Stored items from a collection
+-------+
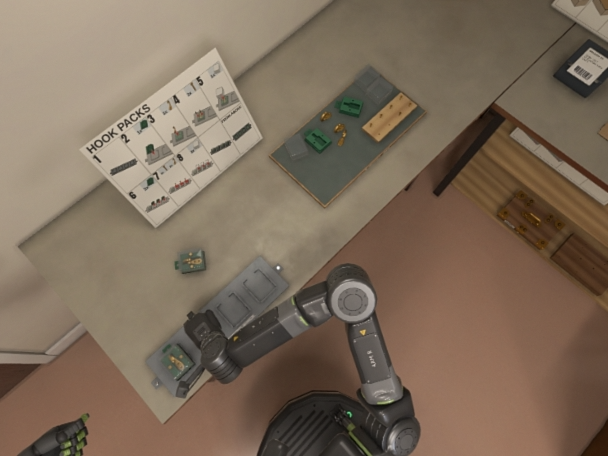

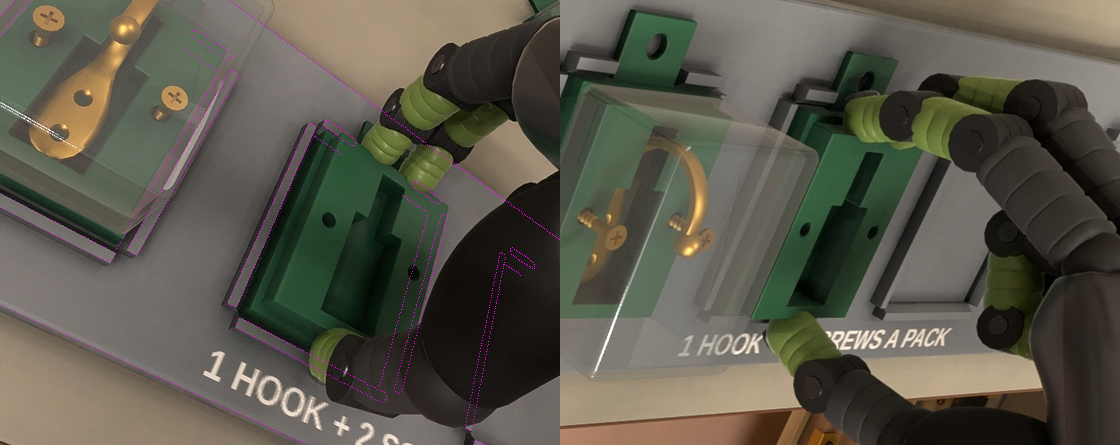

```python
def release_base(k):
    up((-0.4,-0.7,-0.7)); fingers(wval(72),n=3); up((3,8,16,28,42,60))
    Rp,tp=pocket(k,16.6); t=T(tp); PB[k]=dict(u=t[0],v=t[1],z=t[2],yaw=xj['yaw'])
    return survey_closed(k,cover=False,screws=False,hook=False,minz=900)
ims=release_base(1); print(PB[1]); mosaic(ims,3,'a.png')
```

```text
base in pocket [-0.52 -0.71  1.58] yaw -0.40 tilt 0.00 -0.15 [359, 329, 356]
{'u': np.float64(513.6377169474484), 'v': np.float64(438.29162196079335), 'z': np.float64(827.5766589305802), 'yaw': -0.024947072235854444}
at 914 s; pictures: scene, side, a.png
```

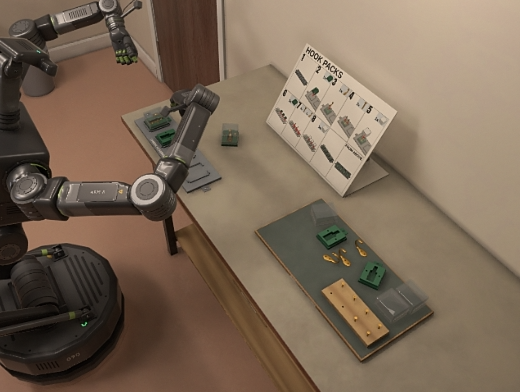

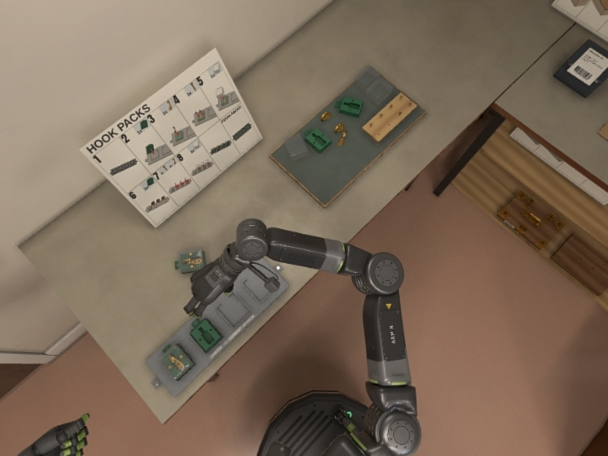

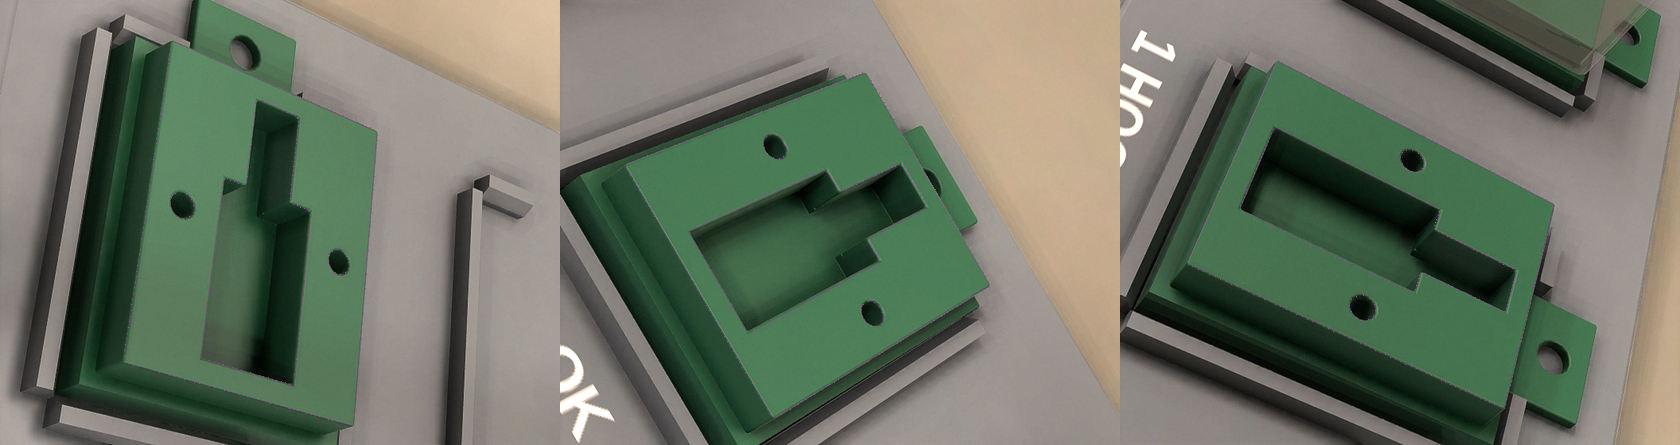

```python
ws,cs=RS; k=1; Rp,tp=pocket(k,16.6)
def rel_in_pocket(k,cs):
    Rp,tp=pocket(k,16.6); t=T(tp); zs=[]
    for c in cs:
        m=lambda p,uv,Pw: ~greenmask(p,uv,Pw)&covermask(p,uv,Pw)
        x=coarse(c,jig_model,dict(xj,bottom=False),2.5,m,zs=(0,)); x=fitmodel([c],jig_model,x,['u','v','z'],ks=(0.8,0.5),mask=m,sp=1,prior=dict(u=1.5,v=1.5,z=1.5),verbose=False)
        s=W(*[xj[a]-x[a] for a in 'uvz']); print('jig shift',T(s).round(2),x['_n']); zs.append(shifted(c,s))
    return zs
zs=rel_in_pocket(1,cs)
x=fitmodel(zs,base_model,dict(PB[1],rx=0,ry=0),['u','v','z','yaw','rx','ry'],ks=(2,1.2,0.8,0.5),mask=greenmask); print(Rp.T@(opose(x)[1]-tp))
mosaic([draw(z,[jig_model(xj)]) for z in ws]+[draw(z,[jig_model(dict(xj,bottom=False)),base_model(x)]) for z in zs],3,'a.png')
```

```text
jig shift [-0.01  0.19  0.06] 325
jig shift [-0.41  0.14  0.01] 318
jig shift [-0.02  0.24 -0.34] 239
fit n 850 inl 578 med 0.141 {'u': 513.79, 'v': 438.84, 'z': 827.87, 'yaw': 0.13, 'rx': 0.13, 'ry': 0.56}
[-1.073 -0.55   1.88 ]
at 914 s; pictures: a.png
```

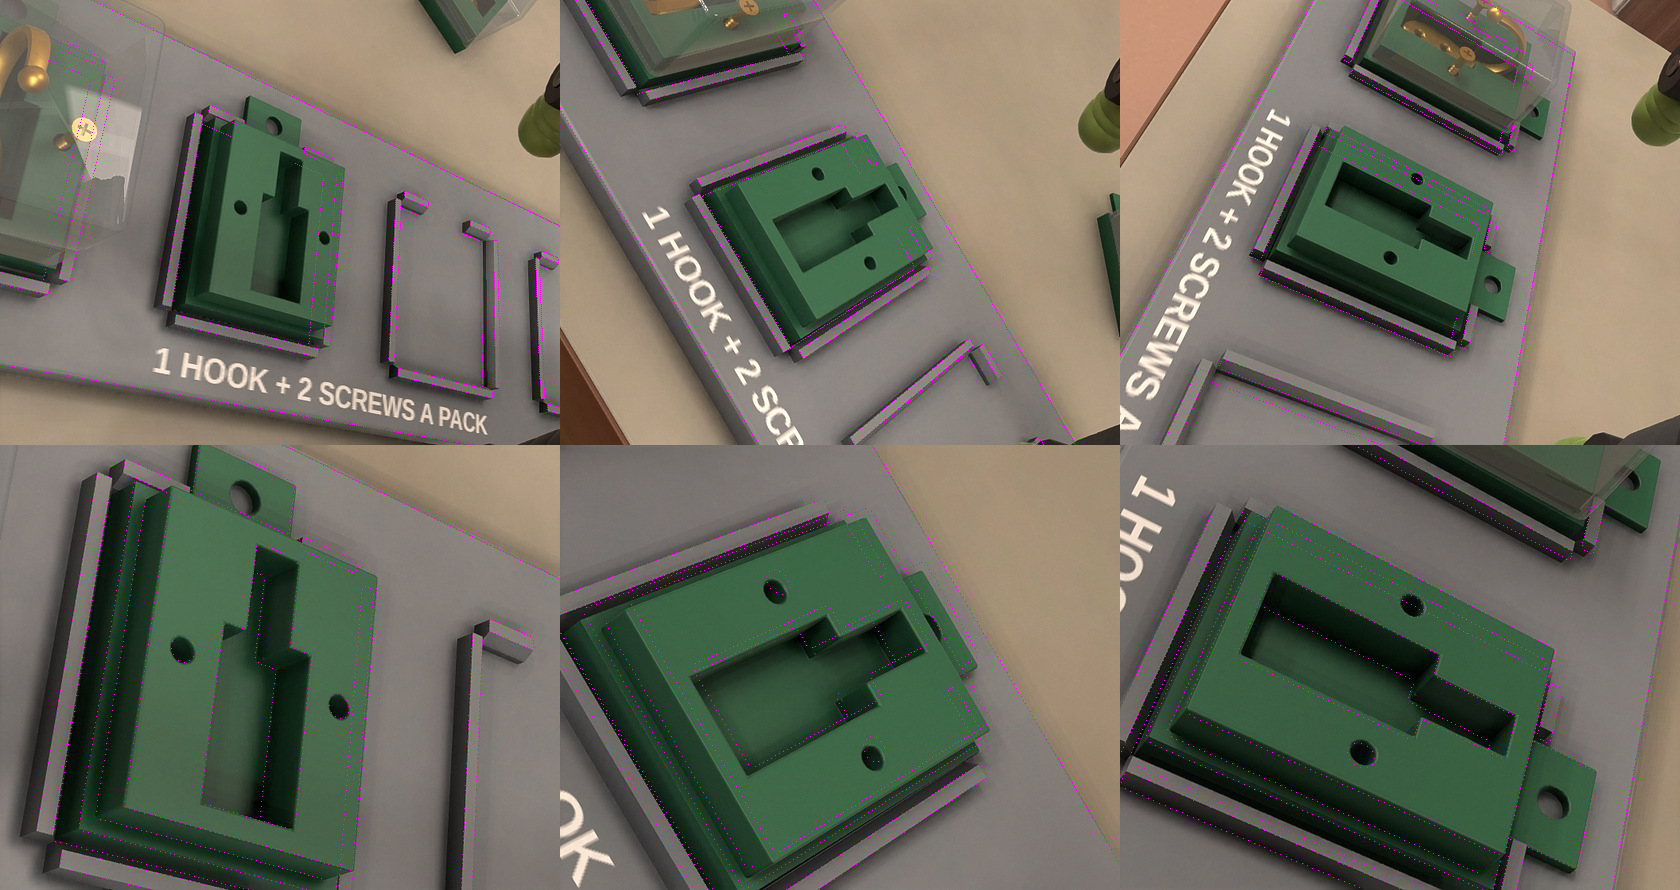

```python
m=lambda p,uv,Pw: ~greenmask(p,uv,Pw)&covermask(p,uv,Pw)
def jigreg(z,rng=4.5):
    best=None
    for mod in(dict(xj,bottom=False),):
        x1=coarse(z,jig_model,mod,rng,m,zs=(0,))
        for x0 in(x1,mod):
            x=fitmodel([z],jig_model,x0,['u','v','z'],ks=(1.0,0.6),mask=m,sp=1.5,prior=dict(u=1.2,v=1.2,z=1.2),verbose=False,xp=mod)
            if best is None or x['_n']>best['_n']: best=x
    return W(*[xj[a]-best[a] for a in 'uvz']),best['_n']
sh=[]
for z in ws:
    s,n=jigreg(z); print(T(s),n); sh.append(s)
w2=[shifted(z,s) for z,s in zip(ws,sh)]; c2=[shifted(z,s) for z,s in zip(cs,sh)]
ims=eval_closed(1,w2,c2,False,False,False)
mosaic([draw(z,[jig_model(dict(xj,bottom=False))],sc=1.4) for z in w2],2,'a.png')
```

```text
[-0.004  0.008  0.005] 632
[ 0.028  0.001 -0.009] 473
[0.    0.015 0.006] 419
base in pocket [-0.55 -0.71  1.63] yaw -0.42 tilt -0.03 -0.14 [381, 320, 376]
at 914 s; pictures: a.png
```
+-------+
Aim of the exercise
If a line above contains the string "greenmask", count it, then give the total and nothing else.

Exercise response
3